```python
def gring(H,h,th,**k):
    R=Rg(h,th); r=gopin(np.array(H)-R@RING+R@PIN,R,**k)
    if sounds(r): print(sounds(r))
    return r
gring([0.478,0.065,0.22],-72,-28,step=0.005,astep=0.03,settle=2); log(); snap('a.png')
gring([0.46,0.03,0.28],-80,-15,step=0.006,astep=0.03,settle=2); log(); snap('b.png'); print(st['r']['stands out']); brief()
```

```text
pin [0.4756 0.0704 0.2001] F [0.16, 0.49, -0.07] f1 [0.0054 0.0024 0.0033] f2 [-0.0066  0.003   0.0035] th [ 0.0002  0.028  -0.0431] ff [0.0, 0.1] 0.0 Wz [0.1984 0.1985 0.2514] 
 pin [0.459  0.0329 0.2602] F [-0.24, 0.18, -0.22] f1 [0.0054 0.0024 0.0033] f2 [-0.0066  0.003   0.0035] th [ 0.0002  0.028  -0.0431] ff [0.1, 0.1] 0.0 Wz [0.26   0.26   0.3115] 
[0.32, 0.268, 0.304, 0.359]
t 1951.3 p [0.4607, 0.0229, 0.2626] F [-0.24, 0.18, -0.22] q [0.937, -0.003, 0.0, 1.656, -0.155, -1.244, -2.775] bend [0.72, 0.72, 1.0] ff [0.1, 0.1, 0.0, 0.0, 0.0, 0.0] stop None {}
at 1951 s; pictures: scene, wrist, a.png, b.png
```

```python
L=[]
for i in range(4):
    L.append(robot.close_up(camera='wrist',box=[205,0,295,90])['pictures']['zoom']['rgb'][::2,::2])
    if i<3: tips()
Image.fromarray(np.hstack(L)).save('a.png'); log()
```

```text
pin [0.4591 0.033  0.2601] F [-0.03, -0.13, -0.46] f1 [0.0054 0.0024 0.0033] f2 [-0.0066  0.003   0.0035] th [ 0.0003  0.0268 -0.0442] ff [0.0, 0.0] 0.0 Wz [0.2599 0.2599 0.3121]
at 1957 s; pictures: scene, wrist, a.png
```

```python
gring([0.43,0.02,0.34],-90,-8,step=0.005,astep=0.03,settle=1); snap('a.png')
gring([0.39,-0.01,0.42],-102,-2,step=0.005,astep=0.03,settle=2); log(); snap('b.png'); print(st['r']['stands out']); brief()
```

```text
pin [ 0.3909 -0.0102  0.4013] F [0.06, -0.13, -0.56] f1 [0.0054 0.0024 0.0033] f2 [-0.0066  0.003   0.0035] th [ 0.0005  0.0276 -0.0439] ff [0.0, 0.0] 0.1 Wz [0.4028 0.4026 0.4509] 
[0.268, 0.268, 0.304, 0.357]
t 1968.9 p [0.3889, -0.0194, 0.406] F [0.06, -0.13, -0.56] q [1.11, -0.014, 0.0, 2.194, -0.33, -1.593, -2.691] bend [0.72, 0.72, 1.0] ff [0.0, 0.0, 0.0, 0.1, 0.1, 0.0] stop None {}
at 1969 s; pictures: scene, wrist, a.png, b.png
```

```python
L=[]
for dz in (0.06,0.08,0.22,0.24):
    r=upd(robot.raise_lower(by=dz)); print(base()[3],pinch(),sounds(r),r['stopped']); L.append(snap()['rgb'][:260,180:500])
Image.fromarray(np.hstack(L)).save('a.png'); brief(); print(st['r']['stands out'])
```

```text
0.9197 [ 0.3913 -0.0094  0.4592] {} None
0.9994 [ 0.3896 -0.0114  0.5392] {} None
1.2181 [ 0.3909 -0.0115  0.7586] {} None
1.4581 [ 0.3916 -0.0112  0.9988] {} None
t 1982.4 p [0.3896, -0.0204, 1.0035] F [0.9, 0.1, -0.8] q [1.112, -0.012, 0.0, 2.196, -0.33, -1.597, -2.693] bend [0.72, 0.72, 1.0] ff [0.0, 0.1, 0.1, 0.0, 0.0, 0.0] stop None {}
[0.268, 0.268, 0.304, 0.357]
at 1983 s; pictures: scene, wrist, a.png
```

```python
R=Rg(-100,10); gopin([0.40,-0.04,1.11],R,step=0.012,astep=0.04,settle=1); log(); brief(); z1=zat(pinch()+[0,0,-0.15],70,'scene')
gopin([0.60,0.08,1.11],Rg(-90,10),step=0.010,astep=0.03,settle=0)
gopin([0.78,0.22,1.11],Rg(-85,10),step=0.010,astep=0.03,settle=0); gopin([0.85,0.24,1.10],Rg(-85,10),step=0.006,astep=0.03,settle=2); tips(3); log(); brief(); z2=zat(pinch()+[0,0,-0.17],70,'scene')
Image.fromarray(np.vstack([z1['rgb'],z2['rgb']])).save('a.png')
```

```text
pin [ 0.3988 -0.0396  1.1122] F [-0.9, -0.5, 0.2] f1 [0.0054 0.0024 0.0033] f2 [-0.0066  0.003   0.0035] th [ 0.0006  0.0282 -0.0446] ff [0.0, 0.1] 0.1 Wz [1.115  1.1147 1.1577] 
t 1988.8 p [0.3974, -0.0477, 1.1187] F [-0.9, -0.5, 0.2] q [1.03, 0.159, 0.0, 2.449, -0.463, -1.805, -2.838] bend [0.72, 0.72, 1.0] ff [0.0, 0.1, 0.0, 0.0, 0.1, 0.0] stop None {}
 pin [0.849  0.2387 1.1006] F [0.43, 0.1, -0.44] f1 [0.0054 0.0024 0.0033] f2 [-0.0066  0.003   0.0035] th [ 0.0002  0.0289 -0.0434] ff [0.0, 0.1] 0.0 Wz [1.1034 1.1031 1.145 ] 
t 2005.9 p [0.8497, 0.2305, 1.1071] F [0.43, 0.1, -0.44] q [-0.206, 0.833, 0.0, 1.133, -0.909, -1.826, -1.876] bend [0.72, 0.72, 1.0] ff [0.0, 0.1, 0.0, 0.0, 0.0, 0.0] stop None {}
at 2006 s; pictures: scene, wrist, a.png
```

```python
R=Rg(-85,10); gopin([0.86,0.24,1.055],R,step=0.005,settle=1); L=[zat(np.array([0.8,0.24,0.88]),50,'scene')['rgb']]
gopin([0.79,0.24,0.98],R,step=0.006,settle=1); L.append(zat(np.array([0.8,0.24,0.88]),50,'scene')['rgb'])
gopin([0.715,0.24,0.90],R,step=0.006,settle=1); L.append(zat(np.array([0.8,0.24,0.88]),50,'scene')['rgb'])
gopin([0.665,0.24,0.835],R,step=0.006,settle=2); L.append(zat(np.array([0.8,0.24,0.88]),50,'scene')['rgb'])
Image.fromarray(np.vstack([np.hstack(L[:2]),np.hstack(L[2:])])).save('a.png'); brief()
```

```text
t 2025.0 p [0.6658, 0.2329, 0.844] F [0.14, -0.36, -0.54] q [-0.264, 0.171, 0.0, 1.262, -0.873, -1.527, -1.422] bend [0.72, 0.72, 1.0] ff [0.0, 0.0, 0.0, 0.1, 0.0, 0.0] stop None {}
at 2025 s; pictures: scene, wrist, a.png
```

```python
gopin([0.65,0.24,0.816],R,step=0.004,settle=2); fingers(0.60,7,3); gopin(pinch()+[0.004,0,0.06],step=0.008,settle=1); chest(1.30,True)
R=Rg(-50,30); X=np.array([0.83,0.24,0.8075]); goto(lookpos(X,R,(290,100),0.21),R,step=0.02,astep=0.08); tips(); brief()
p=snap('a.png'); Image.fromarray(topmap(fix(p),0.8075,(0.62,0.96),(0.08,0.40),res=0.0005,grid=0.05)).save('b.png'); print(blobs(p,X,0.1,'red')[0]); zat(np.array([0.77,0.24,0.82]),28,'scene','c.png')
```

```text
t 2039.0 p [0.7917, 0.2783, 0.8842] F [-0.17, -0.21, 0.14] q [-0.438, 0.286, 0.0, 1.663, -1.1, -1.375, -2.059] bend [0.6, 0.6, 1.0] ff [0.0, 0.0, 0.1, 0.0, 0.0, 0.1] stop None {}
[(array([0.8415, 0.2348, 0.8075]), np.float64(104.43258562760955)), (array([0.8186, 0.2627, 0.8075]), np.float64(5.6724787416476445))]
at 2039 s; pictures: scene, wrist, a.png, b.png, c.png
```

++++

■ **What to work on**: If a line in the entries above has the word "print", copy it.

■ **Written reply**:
    if sounds(r): print(sounds(r))
gring([0.46,0.03,0.28],-80,-15,step=0.006,astep=0.03,settle=2); log(); snap('b.png'); print(st['r']['stands out']); brief()
gring([0.39,-0.01,0.42],-102,-2,step=0.005,astep=0.03,settle=2); log(); snap('b.png'); print(st['r']['stands out']); brief()
    r=upd(robot.raise_lower(by=dz)); print(base()[3],pinch(),sounds(r),r['stopped']); L.append(snap()['rgb'][:260,180:500])
Image.fromarray(np.hstack(L)).save('a.png'); brief(); print(st['r']['stands out'])
p=snap('a.png'); Image.fromarray(topmap(fix(p),0.8075,(0.62,0.96),(0.08,0.40),res=0.0005,grid=0.05)).save('b.png'); print(blobs(p,X,0.1,'red')[0]); zat(np.array([0.77,0.24,0.82]),28,'scene','c.png')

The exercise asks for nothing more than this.